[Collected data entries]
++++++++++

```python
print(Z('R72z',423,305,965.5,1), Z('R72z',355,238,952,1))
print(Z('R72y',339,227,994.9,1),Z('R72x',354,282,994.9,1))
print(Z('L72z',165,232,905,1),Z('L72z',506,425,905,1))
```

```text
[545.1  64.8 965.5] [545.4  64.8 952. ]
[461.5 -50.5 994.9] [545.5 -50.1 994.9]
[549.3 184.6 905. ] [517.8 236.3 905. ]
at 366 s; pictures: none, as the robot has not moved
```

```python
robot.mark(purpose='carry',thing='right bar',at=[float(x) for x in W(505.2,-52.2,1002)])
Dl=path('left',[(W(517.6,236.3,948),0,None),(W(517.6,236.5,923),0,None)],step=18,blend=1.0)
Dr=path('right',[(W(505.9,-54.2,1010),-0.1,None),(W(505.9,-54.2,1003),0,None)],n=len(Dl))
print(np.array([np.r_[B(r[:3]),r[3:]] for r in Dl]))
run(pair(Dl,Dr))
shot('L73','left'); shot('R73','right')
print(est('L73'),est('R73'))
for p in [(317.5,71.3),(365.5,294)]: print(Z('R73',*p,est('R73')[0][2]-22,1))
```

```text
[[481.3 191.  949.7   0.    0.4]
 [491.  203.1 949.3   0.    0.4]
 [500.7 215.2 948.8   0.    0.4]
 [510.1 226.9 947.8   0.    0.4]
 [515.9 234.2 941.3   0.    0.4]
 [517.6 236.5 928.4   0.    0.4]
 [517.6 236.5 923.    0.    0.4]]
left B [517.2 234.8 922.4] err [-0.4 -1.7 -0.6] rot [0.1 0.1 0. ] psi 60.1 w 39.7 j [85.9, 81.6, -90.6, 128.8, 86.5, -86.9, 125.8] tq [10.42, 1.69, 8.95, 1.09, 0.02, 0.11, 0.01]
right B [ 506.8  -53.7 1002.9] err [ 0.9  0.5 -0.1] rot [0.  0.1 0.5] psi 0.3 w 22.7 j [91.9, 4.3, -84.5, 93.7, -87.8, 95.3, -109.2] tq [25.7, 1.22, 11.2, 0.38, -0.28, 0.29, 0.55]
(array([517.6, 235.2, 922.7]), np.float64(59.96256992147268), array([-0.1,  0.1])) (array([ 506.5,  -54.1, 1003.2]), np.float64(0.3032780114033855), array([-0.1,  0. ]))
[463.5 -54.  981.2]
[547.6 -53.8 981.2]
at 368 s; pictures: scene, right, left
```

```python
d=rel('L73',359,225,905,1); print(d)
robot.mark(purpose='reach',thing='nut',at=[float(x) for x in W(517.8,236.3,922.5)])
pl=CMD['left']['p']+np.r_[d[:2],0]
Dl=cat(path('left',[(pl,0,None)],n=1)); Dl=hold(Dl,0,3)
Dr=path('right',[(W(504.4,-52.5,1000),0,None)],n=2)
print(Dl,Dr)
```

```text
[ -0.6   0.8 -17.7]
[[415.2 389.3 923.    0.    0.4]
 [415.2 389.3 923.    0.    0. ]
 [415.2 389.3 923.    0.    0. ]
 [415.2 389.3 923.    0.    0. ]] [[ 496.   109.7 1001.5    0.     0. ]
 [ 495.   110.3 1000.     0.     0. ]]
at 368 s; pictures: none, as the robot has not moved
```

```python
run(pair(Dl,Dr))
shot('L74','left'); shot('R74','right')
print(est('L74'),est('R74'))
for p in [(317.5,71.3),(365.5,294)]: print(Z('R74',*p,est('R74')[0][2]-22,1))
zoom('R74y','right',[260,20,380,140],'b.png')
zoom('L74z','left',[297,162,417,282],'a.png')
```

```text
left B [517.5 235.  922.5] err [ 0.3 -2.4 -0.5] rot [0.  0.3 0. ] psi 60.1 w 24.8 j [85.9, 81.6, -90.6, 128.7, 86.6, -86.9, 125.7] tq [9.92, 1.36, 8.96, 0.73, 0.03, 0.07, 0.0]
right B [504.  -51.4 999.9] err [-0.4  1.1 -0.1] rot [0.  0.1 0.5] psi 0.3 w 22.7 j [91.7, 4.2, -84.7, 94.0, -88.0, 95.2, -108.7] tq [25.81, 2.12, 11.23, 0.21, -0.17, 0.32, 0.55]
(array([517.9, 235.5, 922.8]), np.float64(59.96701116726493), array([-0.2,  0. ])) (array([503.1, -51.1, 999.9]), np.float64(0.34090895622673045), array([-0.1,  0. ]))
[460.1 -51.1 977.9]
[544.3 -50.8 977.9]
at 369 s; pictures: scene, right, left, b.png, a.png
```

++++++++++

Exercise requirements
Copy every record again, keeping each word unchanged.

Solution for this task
```python
print(Z('R72z',423,305,965.5,1), Z('R72z',355,238,952,1))
print(Z('R72y',339,227,994.9,1),Z('R72x',354,282,994.9,1))
print(Z('L72z',165,232,905,1),Z('L72z',506,425,905,1))
```

```text
[545.1  64.8 965.5] [545.4  64.8 952. ]
[461.5 -50.5 994.9] [545.5 -50.1 994.9]
[549.3 184.6 905. ] [517.8 236.3 905. ]
at 366 s; pictures: none, as the robot has not moved
```

```python
robot.mark(purpose='carry',thing='right bar',at=[float(x) for x in W(505.2,-52.2,1002)])
Dl=path('left',[(W(517.6,236.3,948),0,None),(W(517.6,236.5,923),0,None)],step=18,blend=1.0)
Dr=path('right',[(W(505.9,-54.2,1010),-0.1,None),(W(505.9,-54.2,1003),0,None)],n=len(Dl))
print(np.array([np.r_[B(r[:3]),r[3:]] for r in Dl]))
run(pair(Dl,Dr))
shot('L73','left'); shot('R73','right')
print(est('L73'),est('R73'))
for p in [(317.5,71.3),(365.5,294)]: print(Z('R73',*p,est('R73')[0][2]-22,1))
```

```text
[[481.3 191.  949.7   0.    0.4]
 [491.  203.1 949.3   0.    0.4]
 [500.7 215.2 948.8   0.    0.4]
 [510.1 226.9 947.8   0.    0.4]
 [515.9 234.2 941.3   0.    0.4]
 [517.6 236.5 928.4   0.    0.4]
 [517.6 236.5 923.    0.    0.4]]
left B [517.2 234.8 922.4] err [-0.4 -1.7 -0.6] rot [0.1 0.1 0. ] psi 60.1 w 39.7 j [85.9, 81.6, -90.6, 128.8, 86.5, -86.9, 125.8] tq [10.42, 1.69, 8.95, 1.09, 0.02, 0.11, 0.01]
right B [ 506.8  -53.7 1002.9] err [ 0.9  0.5 -0.1] rot [0.  0.1 0.5] psi 0.3 w 22.7 j [91.9, 4.3, -84.5, 93.7, -87.8, 95.3, -109.2] tq [25.7, 1.22, 11.2, 0.38, -0.28, 0.29, 0.55]
(array([517.6, 235.2, 922.7]), np.float64(59.96256992147268), array([-0.1,  0.1])) (array([ 506.5,  -54.1, 1003.2]), np.float64(0.3032780114033855), array([-0.1,  0. ]))
[463.5 -54.  981.2]
[547.6 -53.8 981.2]
at 368 s; pictures: scene, right, left
```

```python
d=rel('L73',359,225,905,1); print(d)
robot.mark(purpose='reach',thing='nut',at=[float(x) for x in W(517.8,236.3,922.5)])
pl=CMD['left']['p']+np.r_[d[:2],0]
Dl=cat(path('left',[(pl,0,None)],n=1)); Dl=hold(Dl,0,3)
Dr=path('right',[(W(504.4,-52.5,1000),0,None)],n=2)
print(Dl,Dr)
```

```text
[ -0.6   0.8 -17.7]
[[415.2 389.3 923.    0.    0.4]
 [415.2 389.3 923.    0.    0. ]
 [415.2 389.3 923.    0.    0. ]
 [415.2 389.3 923.    0.    0. ]] [[ 496.   109.7 1001.5    0.     0. ]
 [ 495.   110.3 1000.     0.     0. ]]
at 368 s; pictures: none, as the robot has not moved
```

```python
run(pair(Dl,Dr))
shot('L74','left'); shot('R74','right')
print(est('L74'),est('R74'))
for p in [(317.5,71.3),(365.5,294)]: print(Z('R74',*p,est('R74')[0][2]-22,1))
zoom('R74y','right',[260,20,380,140],'b.png')
zoom('L74z','left',[297,162,417,282],'a.png')
```

```text
left B [517.5 235.  922.5] err [ 0.3 -2.4 -0.5] rot [0.  0.3 0. ] psi 60.1 w 24.8 j [85.9, 81.6, -90.6, 128.7, 86.6, -86.9, 125.7] tq [9.92, 1.36, 8.96, 0.73, 0.03, 0.07, 0.0]
right B [504.  -51.4 999.9] err [-0.4  1.1 -0.1] rot [0.  0.1 0.5] psi 0.3 w 22.7 j [91.7, 4.2, -84.7, 94.0, -88.0, 95.2, -108.7] tq [25.81, 2.12, 11.23, 0.21, -0.17, 0.32, 0.55]
(array([517.9, 235.5, 922.8]), np.float64(59.96701116726493), array([-0.2,  0. ])) (array([503.1, -51.1, 999.9]), np.float64(0.34090895622673045), array([-0.1,  0. ]))
[460.1 -51.1 977.9]
[544.3 -50.8 977.9]
at 369 s; pictures: scene, right, left, b.png, a.png
```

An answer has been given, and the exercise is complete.